Details: Although the S&P 500 index recorded gains for three consecutive weeks, the latest earnings reports sent investors to the sidelines.

Nvidia issued downbeat revenue guidance for the second quarter, while Micron Technology warned that its sales in the fourth quarter may fall short of the earlier guidance due to the current macroeconomic conditions and supply chain issues.

Shares of Novavax lost around 30% on Tuesday after the company reported a decline in quarterly earnings and sales and cut its full-year revenue forecast.

Investor sentiment was supported to some extent by economic data. The NFIB Small Business Optimism Index climbed to 89.9 in July, from June’s reading of 89.5. However, US non-farm unit labour costs surged by 10.8% in the second quarter.

The Dow Jones index shed 58 points to close at 32,774.41, while the S&P 500 declined 0.42% to 4,122.47 on Tuesday. The Nasdaq 100 recording losses for the third straight session, down 1.15% to settle at 13,008.16.

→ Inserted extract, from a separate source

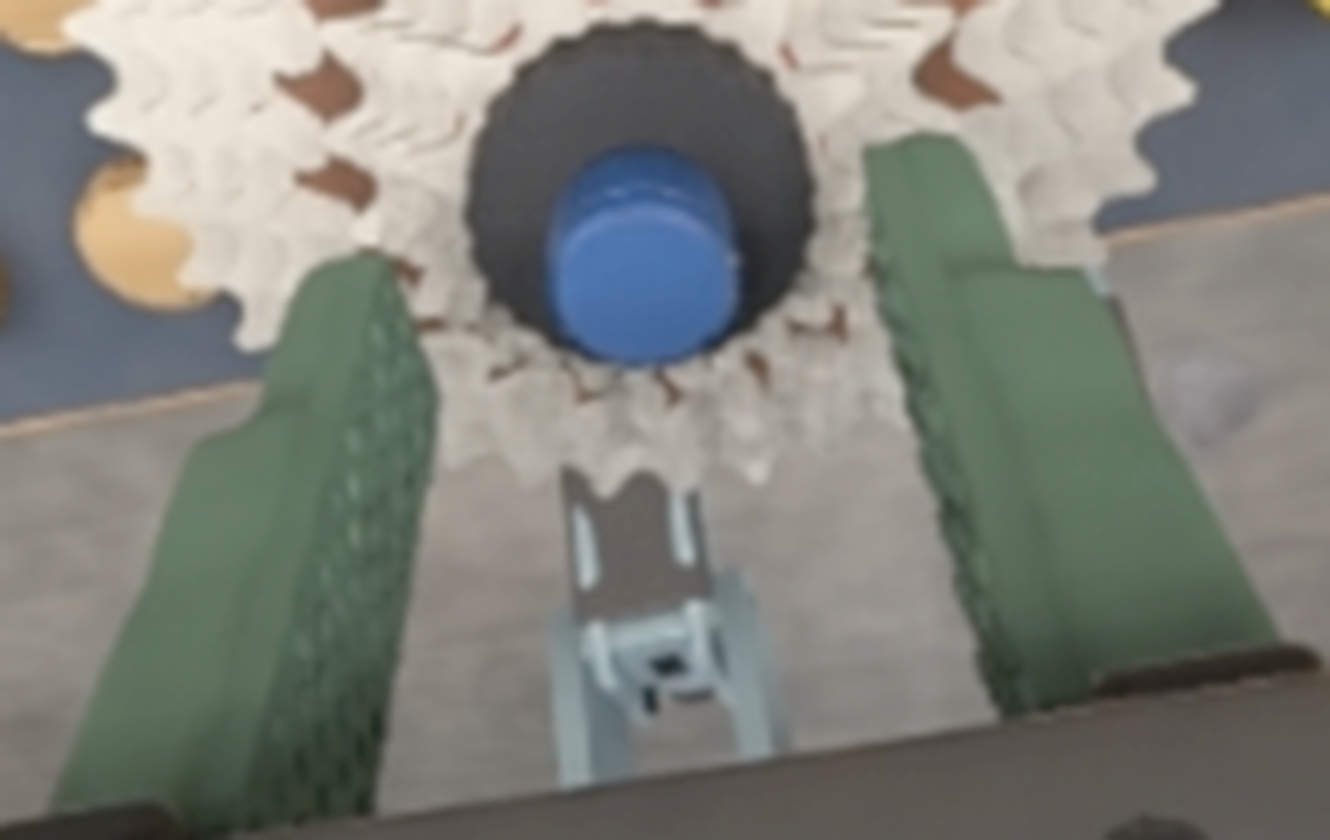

What to watch: Traders await the release of data on inflation and wholesale inventories from the US today. The Consumer Price Index, which rose 1.3% in June, is expected to accelerate 0.2% in July. The core inflation rate is projected to increase by 0.5% in July. Analysts expect wholesale inventories to grow 1.9% to $896.0 billion in June.

Other Markets: European trading indices closed mostly lower on Tuesday, with the DAX 40, CAC 40 and STOXX Europe 600 down by 1.12%, 0.53% and 0.67%, respectively, and the FTSE 100 traded up by 0.08%.

Support & resistances for today

Technical Levels News Sentiment
USD/CAD – 1.2887 and 1.2891 Positive
AUD/USD – 0.6957 and 0.6964 Positive
Gold – 1808.09 and 1809.89 Positive
CAC 40 – 6481.18 and 6500.86 Positive
S&P 500 – 4119.26 and 4128.71 Negative

Market snapshot

Futures at 0400 (GMT)
EUR/USD (1.0216, 0.02%) Dow ($32,738, 0.01%) Brent ($96.08, -0.2%)
GBP/USD (1.2084, 0.07%) S&P500 ($4,123, -0.03%) WTI ($90.21, -0.3%)
USD/JPY (134.93, -0.16%) Nasdaq ($13,020, -0.09%) Gold ($1,807, -0.3%)

What else to watch today

Germany’s inflation rate, Saudi Arabia’s industrial production, Turkey’s unemployment rate and labour force participation rate, Italy’s inflation rate, South Africa’s SACCI business confidence index, US MBA mortgage applications, crude oil stocks, gasoline stocks, distillate stockpiles, and government budget, India’s money supply M3, Brazil’s retail sales, as well as Russia’s consumer prices.